Liputan6.com, Jakarta - Wakil Ketua Komisi Pemberantasan Korupsi (KPK) Alexander Marwata mengungkap dana operasional Gubernur nonaktif Papua Lukas Enembe mencapai lebih dari Rp 1 triliun. Menurut Alex, hal itu terjadi sejak 2019 hingga 2022.
"Dari tahun 2019 sampai 2022 itu yang bersangkutan itu setiap tahun, dana operasional yang bersangkutan itu Rp 1 triliun lebih," ujar Alex di Gedung KPK, Kuningan Persada, Jakarta Selatan, Senin (26/6/2023).
Advertisement
Alex mengatakan, uang tersebut paling banyak dibelanjakan makanan dan minuman. Menurut Alex, jika dikalkulasikan dalam satu hari Lukas bisa menghabiskan uang Rp 1 miliar untuk belanja makan dan minum.

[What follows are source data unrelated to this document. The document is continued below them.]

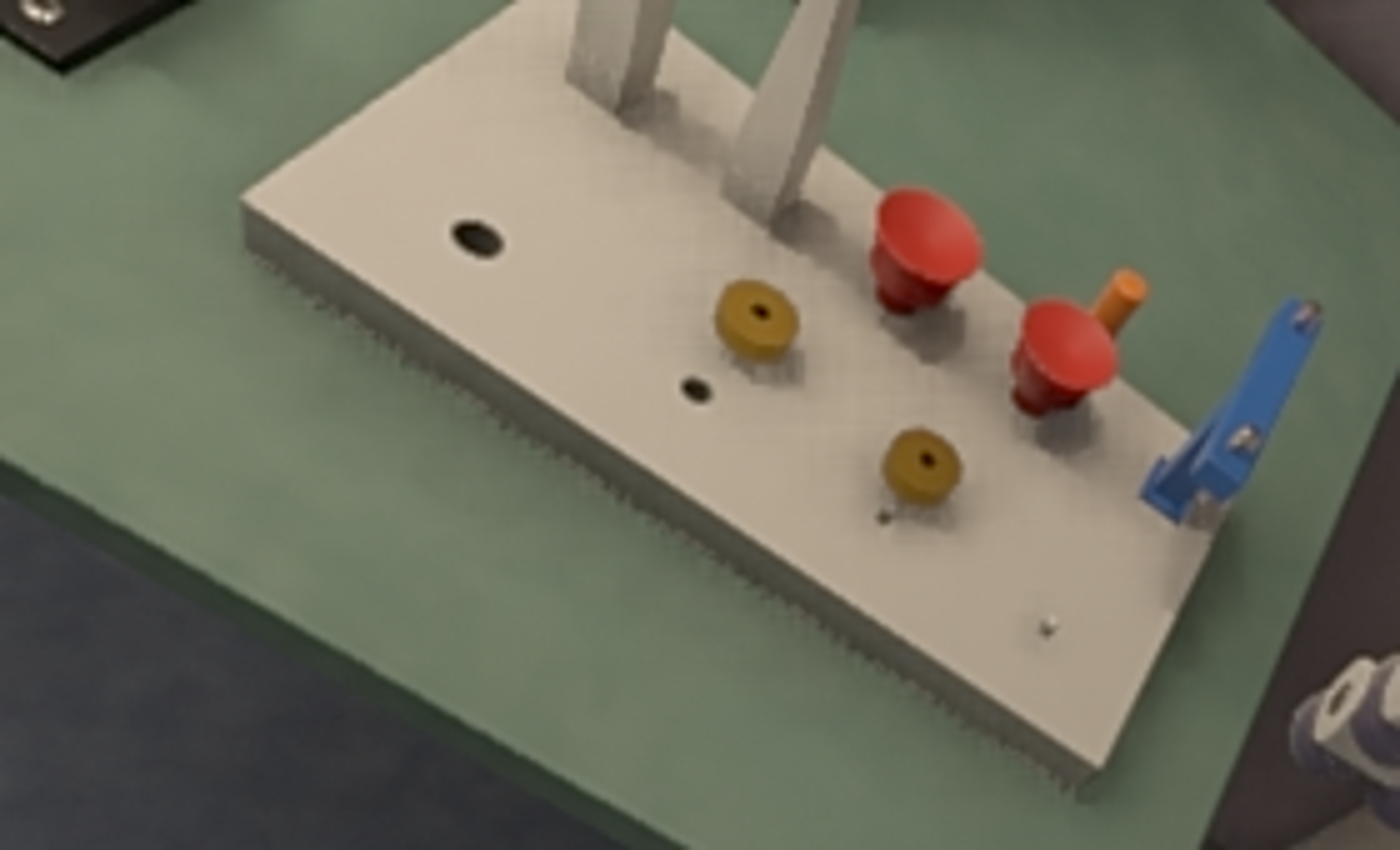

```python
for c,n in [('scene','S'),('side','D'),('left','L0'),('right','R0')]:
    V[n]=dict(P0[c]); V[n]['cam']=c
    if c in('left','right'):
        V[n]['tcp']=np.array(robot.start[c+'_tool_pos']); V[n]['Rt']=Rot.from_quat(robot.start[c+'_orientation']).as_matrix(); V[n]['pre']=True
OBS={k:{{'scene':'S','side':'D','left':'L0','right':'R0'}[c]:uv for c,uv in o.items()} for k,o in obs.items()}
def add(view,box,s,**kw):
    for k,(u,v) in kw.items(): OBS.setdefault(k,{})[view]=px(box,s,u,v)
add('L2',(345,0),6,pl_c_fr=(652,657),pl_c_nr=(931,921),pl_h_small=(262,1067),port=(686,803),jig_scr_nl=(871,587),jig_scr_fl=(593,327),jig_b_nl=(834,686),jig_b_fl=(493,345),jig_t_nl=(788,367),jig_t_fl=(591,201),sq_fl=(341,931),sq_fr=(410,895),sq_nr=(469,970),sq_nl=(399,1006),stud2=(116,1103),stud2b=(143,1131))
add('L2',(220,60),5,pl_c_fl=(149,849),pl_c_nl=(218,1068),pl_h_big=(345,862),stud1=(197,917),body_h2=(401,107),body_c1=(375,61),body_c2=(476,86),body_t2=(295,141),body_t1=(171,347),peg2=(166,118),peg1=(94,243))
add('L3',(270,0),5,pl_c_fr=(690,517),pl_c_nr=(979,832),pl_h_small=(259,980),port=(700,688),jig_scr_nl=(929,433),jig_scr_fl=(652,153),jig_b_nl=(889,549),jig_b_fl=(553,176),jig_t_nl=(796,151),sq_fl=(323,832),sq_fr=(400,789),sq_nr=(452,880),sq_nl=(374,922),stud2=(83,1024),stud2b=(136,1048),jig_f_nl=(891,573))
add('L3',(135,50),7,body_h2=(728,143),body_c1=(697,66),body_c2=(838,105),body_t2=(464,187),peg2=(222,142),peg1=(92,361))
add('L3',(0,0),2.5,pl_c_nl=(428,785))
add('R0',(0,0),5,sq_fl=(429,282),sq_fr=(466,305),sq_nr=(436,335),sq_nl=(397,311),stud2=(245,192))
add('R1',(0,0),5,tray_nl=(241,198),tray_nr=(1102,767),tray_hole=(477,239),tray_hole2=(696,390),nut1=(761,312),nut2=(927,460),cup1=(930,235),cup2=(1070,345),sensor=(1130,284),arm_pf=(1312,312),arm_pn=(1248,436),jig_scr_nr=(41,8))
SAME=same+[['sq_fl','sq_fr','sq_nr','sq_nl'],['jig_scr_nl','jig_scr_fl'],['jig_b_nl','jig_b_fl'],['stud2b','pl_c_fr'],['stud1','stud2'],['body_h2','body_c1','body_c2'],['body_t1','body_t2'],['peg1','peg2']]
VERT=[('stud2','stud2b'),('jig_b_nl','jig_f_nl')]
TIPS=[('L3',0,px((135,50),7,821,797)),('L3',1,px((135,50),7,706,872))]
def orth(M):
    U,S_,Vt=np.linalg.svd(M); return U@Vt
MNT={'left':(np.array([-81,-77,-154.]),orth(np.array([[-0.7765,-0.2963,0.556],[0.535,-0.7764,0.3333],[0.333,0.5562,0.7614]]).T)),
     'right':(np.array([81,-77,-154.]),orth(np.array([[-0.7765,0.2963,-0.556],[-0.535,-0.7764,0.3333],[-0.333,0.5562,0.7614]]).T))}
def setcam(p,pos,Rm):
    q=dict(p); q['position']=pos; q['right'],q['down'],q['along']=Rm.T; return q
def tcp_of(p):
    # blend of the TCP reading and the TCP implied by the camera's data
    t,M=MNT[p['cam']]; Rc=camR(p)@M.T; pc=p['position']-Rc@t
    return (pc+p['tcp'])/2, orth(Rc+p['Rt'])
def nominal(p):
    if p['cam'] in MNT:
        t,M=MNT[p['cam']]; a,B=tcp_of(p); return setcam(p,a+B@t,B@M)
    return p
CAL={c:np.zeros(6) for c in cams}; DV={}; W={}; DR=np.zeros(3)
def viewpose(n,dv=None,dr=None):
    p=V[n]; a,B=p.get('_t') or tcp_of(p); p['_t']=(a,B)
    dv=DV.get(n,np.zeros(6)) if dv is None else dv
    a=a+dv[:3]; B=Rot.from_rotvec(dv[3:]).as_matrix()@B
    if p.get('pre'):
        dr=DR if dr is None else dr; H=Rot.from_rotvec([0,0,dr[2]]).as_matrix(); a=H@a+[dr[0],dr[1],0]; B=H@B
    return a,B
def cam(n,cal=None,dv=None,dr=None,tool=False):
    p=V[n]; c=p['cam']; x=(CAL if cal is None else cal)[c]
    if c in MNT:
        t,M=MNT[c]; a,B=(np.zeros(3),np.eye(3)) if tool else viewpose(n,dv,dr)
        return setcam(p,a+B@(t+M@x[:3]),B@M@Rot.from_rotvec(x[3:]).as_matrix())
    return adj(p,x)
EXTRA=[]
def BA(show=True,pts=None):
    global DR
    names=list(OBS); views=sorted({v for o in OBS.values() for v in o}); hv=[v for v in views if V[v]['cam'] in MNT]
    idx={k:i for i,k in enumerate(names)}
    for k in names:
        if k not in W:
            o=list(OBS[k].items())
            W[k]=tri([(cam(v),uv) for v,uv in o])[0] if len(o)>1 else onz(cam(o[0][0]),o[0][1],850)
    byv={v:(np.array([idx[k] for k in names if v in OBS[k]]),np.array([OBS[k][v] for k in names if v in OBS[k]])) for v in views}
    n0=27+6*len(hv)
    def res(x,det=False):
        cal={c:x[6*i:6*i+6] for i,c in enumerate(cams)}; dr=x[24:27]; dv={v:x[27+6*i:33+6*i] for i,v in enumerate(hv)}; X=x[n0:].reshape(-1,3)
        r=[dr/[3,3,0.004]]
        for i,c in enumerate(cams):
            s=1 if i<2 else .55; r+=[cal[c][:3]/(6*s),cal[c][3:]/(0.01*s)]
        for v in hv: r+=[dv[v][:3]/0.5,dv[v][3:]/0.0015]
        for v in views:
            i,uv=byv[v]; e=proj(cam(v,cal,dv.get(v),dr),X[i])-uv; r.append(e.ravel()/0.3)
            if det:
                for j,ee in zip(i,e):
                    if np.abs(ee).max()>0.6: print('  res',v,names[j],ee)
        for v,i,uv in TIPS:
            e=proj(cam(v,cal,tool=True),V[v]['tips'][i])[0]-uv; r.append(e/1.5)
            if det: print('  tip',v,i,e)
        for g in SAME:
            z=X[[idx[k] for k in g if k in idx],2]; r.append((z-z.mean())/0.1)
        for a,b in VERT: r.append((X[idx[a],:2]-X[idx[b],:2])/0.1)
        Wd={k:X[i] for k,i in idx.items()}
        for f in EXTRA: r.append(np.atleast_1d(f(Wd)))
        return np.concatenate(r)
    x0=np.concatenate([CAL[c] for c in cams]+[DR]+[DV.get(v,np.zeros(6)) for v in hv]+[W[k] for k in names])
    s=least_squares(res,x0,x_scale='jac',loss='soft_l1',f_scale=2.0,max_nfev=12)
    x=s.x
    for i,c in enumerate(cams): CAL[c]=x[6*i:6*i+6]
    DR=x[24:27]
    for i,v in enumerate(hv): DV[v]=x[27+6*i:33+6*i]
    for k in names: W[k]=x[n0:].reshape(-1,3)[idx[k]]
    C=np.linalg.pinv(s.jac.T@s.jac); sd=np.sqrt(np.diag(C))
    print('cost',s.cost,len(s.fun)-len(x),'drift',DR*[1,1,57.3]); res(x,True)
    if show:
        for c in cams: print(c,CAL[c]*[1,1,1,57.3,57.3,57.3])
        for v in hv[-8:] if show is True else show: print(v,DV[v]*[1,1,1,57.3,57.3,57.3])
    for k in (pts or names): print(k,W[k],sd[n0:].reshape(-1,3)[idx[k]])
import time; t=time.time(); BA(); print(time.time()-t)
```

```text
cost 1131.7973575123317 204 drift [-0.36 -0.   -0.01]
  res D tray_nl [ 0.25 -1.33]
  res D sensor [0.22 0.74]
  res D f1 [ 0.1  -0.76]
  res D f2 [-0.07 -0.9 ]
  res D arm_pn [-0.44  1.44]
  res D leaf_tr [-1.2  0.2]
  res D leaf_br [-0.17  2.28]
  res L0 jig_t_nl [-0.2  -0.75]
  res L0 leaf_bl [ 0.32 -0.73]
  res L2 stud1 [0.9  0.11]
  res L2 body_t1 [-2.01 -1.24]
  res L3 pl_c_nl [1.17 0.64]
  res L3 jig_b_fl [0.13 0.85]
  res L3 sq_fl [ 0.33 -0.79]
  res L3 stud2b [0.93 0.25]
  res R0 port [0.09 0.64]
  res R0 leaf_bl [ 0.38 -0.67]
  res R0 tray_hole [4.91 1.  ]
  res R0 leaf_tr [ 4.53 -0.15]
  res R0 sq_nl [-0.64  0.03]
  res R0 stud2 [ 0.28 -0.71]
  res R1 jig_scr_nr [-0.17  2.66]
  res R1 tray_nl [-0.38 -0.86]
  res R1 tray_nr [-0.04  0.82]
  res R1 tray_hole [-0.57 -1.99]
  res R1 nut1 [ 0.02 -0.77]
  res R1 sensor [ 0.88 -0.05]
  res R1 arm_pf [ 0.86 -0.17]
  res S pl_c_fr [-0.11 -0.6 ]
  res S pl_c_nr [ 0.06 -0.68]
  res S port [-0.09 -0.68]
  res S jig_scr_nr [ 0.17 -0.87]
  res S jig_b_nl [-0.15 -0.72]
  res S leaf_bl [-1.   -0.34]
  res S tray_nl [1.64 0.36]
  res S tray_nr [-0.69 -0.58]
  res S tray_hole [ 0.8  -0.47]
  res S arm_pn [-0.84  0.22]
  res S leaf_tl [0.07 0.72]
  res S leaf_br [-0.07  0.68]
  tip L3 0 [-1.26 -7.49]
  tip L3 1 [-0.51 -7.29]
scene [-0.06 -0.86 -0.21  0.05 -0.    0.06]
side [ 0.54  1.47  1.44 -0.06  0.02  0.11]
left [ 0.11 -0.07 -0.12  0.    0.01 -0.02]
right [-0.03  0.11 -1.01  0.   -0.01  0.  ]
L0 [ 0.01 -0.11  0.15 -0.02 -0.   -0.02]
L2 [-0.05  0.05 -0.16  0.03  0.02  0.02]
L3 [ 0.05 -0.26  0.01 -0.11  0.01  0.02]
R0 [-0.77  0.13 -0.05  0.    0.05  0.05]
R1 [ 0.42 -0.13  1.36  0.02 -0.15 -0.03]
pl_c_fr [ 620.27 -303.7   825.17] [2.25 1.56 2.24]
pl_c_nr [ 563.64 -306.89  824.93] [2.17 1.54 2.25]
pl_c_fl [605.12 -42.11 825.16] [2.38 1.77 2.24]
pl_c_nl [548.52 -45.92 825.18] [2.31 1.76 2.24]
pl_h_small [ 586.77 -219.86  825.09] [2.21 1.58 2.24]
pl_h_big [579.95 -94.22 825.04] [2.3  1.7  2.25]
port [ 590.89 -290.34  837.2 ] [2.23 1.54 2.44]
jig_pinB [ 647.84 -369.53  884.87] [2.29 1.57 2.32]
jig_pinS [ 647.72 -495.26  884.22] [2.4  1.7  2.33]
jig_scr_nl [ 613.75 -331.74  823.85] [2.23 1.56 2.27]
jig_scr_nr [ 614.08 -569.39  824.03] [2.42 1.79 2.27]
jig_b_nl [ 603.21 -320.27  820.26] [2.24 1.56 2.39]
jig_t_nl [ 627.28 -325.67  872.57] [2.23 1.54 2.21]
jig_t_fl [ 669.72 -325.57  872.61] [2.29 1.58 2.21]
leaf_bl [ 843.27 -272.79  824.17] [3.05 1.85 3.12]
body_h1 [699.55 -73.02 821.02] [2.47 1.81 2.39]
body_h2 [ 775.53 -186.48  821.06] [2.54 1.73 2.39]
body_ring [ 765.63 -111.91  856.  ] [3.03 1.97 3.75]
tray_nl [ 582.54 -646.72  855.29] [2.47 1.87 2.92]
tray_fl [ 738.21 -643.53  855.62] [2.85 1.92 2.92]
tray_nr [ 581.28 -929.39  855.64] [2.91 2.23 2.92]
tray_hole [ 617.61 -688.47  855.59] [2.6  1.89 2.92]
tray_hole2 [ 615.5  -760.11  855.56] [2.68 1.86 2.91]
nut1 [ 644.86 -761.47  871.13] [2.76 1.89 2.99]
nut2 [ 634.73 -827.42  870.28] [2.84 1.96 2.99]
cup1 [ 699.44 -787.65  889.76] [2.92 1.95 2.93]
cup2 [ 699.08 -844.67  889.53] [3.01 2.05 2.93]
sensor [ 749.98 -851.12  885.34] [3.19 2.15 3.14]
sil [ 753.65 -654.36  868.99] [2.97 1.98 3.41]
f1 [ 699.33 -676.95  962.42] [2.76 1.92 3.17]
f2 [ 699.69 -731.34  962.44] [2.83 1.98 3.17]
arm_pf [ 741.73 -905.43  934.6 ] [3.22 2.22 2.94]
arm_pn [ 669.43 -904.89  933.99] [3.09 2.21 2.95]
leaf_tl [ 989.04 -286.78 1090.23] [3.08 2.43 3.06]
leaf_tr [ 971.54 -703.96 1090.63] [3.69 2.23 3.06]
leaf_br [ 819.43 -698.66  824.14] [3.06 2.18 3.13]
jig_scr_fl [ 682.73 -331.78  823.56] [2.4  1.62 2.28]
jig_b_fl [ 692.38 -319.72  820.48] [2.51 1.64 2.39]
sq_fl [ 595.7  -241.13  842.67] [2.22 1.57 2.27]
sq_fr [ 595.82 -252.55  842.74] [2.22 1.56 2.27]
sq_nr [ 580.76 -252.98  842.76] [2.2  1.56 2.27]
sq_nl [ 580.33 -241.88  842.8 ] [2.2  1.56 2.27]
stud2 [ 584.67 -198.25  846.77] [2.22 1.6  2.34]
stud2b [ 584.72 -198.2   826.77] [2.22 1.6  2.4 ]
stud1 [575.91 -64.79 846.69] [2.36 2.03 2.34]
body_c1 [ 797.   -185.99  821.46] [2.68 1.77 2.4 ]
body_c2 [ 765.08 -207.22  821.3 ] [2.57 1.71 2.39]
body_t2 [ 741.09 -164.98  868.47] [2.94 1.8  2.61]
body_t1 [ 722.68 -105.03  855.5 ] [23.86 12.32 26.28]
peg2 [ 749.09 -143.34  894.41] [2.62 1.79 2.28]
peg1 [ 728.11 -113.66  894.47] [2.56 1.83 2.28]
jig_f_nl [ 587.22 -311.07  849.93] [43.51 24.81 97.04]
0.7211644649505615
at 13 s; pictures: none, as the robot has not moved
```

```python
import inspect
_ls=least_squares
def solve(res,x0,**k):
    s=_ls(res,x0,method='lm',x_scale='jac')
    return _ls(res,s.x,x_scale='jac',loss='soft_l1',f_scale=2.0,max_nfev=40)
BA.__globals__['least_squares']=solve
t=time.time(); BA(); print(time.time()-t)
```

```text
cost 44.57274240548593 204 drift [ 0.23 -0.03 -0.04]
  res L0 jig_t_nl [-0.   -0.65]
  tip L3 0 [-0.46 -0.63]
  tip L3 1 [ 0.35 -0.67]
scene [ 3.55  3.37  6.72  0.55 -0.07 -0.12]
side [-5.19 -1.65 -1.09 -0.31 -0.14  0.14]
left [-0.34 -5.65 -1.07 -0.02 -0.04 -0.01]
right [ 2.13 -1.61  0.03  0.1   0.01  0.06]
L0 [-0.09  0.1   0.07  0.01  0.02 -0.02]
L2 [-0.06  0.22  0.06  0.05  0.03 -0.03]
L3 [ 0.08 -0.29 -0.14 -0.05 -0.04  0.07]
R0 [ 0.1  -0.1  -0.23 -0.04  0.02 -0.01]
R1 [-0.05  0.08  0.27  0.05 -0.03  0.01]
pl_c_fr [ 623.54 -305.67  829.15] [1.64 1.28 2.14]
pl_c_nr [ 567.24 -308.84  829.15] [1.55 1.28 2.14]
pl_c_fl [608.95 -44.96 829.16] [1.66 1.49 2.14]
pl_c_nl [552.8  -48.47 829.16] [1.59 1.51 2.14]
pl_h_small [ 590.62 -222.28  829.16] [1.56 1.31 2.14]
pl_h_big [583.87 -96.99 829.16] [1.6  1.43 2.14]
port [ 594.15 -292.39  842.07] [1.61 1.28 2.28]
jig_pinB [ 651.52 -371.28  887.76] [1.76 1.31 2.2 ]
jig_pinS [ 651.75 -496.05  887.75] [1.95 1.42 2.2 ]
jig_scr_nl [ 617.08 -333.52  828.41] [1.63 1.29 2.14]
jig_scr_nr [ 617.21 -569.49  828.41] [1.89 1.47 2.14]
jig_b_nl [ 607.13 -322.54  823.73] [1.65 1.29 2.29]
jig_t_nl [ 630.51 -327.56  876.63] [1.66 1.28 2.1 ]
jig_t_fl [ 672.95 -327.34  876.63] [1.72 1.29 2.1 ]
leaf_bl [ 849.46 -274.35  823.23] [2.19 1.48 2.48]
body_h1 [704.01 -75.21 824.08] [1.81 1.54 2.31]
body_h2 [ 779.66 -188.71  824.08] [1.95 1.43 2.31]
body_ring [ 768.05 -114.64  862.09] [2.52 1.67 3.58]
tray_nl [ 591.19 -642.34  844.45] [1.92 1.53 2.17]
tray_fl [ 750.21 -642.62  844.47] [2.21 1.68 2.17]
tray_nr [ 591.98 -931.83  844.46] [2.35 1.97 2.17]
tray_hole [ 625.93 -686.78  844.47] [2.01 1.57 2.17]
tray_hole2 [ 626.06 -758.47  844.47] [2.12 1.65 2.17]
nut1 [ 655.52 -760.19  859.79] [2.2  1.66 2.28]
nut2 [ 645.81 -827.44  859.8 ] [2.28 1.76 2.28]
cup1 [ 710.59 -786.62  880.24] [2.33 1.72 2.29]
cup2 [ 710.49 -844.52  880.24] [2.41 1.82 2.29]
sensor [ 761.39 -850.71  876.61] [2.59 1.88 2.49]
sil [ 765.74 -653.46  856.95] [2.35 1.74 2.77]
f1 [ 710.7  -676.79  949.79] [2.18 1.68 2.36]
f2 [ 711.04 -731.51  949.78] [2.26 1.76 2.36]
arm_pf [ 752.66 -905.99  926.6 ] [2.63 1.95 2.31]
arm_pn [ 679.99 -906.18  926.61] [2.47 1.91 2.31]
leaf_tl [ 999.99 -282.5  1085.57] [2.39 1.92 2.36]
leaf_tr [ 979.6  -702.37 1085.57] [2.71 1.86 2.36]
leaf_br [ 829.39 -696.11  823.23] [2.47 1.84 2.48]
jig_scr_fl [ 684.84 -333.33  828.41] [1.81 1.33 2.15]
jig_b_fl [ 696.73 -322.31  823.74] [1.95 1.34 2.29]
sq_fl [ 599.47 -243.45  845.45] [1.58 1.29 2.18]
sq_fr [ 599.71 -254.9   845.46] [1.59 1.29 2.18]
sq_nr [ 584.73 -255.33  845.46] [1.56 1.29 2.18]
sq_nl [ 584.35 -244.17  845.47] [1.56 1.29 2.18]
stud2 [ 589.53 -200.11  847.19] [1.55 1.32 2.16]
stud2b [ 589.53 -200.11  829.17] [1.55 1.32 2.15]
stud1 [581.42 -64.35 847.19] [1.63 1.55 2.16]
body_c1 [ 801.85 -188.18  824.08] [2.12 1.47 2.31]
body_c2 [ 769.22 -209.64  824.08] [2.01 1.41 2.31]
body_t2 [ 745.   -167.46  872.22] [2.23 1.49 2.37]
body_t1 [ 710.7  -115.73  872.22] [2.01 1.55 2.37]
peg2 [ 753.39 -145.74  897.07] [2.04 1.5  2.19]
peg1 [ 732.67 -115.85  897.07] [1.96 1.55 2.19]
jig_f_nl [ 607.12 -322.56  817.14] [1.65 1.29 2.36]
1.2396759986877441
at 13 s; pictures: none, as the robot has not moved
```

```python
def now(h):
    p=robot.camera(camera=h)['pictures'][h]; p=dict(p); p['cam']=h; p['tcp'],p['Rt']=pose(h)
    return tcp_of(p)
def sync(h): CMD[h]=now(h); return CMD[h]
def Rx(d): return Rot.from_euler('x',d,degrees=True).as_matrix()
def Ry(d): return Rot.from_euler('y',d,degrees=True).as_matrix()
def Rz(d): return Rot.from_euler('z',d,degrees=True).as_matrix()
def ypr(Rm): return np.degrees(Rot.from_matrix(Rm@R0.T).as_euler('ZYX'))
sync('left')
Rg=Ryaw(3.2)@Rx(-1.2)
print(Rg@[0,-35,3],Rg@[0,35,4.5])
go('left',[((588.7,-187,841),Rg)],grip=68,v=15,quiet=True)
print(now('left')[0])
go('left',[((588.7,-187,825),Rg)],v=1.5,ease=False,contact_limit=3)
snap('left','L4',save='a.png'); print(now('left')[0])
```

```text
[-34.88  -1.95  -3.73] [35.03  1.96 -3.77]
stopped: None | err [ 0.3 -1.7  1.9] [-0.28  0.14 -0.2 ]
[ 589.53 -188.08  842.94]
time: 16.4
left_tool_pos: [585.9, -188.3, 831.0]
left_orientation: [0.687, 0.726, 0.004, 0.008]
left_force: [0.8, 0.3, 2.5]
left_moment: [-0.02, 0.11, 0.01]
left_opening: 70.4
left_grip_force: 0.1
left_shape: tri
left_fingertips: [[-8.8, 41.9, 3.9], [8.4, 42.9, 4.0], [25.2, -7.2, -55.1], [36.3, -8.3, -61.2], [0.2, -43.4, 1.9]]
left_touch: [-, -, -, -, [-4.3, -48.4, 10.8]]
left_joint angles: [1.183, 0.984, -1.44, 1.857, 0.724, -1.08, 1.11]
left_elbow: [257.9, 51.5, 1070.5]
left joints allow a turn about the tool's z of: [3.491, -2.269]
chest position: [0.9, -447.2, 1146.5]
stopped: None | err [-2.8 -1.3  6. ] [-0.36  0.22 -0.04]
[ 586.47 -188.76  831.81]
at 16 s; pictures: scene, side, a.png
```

"Sebagian besar dibelanjakan untuk biaya makan minum. Bayangkan kalau Rp 1 triliun itu sepertiga digunakan untuk belanja makan minum, itu satu hari Rp 1 miliar untuk belanja makan minum," tutur Alex.
Alex mengatakan KPK langsung kemudian mendalami temuan tersebut. Hasilnya pihak lembaga antirasuah menemukan adanya kejanggalan dalam dana operasional tersebut. Rupanya banyak yang fiktif.
"Kami sudah cek di beberapa lokasi tempat kwitansi diterbitkan. Ternyata itu banyak juga yang fiktif. Jadi restorannya tidak mengakui bahwa kwitansi itu diterbitkan rumah makan tersebut," ujar Alex.
Uang Hasil Rampasan dari Lukas Enembe
KPK memamerkan uang hasil sitaan dalam kasus yang menjerat Gubernur nonaktif Papua Lukas Enembe. Uang yang dipamerkan lembaga antirasuah sejumlah Rp81,9 miliar itu terdiri dari mata uang rupiah dan asing.
Uang hasil rampasan dari Lukas Enembe yang dijejerkan KPK yakni Rp 81.628.693.000, kemudian SGD26.300 atau sekitar Rp289 juta, dan USD5.100 atau sekitar Rp76,5 juta. Total uang tersebut mencapai sekitar Rp81,9 miliar.
"KPK melakukan penyitaan terhadap aset-aset sebagai uang senilai Rp81.628.693.000, uang senilai USD5.100, dan uang senilai SGD26.300," ujar Wakil Ketua KPK Alexander Marwata dalam jumpa pers di Gedung KPK, Jakarta Selatan, Senin (26/6/2023).
Selain uang, KPK juga sudah menyita puluhan aset lainnya milik Lukas yakni satu unit apartemen di Jakarta senilai Rp2 miliar, kemudian sebidang tanah dengan luas 1.525 beserta bangunan di atasnya (terdiri dari Hotel Grand Royal Angkasa, bangunan dapur dan bangunan lain) di Jayapura senilai Rp40 miliar.